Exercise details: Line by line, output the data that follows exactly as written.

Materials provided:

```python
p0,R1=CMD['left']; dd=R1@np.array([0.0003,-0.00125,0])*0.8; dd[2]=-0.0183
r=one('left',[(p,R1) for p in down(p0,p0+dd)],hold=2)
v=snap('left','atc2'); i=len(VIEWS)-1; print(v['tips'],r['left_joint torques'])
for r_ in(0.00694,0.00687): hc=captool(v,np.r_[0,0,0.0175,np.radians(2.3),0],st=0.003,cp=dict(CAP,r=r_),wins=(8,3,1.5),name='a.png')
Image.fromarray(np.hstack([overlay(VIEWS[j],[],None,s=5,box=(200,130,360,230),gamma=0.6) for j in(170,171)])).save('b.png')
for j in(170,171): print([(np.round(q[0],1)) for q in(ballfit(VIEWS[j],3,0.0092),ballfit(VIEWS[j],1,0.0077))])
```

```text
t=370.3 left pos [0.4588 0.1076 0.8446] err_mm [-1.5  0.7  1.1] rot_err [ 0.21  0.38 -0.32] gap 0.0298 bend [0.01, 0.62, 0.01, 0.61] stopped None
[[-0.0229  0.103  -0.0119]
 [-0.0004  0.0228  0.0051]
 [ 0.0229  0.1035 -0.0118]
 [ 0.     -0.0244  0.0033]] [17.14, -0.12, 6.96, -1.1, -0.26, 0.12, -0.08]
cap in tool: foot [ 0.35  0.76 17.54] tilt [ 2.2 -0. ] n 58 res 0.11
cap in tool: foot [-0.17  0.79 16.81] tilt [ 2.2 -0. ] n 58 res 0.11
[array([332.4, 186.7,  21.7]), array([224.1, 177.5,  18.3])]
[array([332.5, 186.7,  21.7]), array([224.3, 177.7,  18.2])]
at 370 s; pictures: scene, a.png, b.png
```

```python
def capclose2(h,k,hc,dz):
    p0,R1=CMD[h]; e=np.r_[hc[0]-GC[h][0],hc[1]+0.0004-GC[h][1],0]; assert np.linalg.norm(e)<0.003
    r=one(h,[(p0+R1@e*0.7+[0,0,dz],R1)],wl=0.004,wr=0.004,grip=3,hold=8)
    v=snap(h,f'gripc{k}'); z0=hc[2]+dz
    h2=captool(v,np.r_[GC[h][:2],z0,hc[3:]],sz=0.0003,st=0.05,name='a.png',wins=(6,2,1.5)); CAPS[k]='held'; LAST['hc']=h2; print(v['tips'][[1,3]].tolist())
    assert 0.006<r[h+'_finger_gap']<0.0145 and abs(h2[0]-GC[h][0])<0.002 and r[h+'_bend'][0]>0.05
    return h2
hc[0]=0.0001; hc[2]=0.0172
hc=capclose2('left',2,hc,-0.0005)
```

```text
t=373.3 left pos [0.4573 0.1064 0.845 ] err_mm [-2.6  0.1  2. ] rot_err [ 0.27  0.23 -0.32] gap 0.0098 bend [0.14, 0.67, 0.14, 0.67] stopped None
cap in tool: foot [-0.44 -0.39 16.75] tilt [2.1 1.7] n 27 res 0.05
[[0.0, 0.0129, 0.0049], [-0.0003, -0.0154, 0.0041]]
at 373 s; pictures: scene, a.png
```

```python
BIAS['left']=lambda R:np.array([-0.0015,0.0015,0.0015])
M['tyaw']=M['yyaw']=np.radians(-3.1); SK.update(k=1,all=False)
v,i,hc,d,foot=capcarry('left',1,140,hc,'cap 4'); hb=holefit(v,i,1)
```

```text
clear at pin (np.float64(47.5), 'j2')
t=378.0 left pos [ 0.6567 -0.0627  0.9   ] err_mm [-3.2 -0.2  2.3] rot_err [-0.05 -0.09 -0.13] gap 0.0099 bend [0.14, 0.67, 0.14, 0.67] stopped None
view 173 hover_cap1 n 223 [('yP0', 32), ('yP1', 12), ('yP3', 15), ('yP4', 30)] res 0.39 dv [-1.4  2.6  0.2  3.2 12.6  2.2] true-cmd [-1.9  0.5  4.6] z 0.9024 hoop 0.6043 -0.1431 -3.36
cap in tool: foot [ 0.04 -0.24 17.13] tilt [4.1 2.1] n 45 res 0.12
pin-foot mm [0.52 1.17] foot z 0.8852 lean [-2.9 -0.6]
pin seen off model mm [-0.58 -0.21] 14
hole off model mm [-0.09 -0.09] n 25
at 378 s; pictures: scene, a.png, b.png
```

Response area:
```python
p0,R1=CMD['left']; dd=R1@np.array([0.0003,-0.00125,0])*0.8; dd[2]=-0.0183
r=one('left',[(p,R1) for p in down(p0,p0+dd)],hold=2)
v=snap('left','atc2'); i=len(VIEWS)-1; print(v['tips'],r['left_joint torques'])
for r_ in(0.00694,0.00687): hc=captool(v,np.r_[0,0,0.0175,np.radians(2.3),0],st=0.003,cp=dict(CAP,r=r_),wins=(8,3,1.5),name='a.png')
Image.fromarray(np.hstack([overlay(VIEWS[j],[],None,s=5,box=(200,130,360,230),gamma=0.6) for j in(170,171)])).save('b.png')
for j in(170,171): print([(np.round(q[0],1)) for q in(ballfit(VIEWS[j],3,0.0092),ballfit(VIEWS[j],1,0.0077))])
```

```text
t=370.3 left pos [0.4588 0.1076 0.8446] err_mm [-1.5  0.7  1.1] rot_err [ 0.21  0.38 -0.32] gap 0.0298 bend [0.01, 0.62, 0.01, 0.61] stopped None
[[-0.0229  0.103  -0.0119]
 [-0.0004  0.0228  0.0051]
 [ 0.0229  0.1035 -0.0118]
 [ 0.     -0.0244  0.0033]] [17.14, -0.12, 6.96, -1.1, -0.26, 0.12, -0.08]
cap in tool: foot [ 0.35  0.76 17.54] tilt [ 2.2 -0. ] n 58 res 0.11
cap in tool: foot [-0.17  0.79 16.81] tilt [ 2.2 -0. ] n 58 res 0.11
[array([332.4, 186.7,  21.7]), array([224.1, 177.5,  18.3])]
[array([332.5, 186.7,  21.7]), array([224.3, 177.7,  18.2])]
at 370 s; pictures: scene, a.png, b.png
```

```python
def capclose2(h,k,hc,dz):
    p0,R1=CMD[h]; e=np.r_[hc[0]-GC[h][0],hc[1]+0.0004-GC[h][1],0]; assert np.linalg.norm(e)<0.003
    r=one(h,[(p0+R1@e*0.7+[0,0,dz],R1)],wl=0.004,wr=0.004,grip=3,hold=8)
    v=snap(h,f'gripc{k}'); z0=hc[2]+dz
    h2=captool(v,np.r_[GC[h][:2],z0,hc[3:]],sz=0.0003,st=0.05,name='a.png',wins=(6,2,1.5)); CAPS[k]='held'; LAST['hc']=h2; print(v['tips'][[1,3]].tolist())
    assert 0.006<r[h+'_finger_gap']<0.0145 and abs(h2[0]-GC[h][0])<0.002 and r[h+'_bend'][0]>0.05
    return h2
hc[0]=0.0001; hc[2]=0.0172
hc=capclose2('left',2,hc,-0.0005)
```

```text
t=373.3 left pos [0.4573 0.1064 0.845 ] err_mm [-2.6  0.1  2. ] rot_err [ 0.27  0.23 -0.32] gap 0.0098 bend [0.14, 0.67, 0.14, 0.67] stopped None
cap in tool: foot [-0.44 -0.39 16.75] tilt [2.1 1.7] n 27 res 0.05
[[0.0, 0.0129, 0.0049], [-0.0003, -0.0154, 0.0041]]
at 373 s; pictures: scene, a.png
```

```python
BIAS['left']=lambda R:np.array([-0.0015,0.0015,0.0015])
M['tyaw']=M['yyaw']=np.radians(-3.1); SK.update(k=1,all=False)
v,i,hc,d,foot=capcarry('left',1,140,hc,'cap 4'); hb=holefit(v,i,1)
```

```text
clear at pin (np.float64(47.5), 'j2')
t=378.0 left pos [ 0.6567 -0.0627  0.9   ] err_mm [-3.2 -0.2  2.3] rot_err [-0.05 -0.09 -0.13] gap 0.0099 bend [0.14, 0.67, 0.14, 0.67] stopped None
view 173 hover_cap1 n 223 [('yP0', 32), ('yP1', 12), ('yP3', 15), ('yP4', 30)] res 0.39 dv [-1.4  2.6  0.2  3.2 12.6  2.2] true-cmd [-1.9  0.5  4.6] z 0.9024 hoop 0.6043 -0.1431 -3.36
cap in tool: foot [ 0.04 -0.24 17.13] tilt [4.1 2.1] n 45 res 0.12
pin-foot mm [0.52 1.17] foot z 0.8852 lean [-2.9 -0.6]
pin seen off model mm [-0.58 -0.21] 14
hole off model mm [-0.09 -0.09] n 25
at 378 s; pictures: scene, a.png, b.png
```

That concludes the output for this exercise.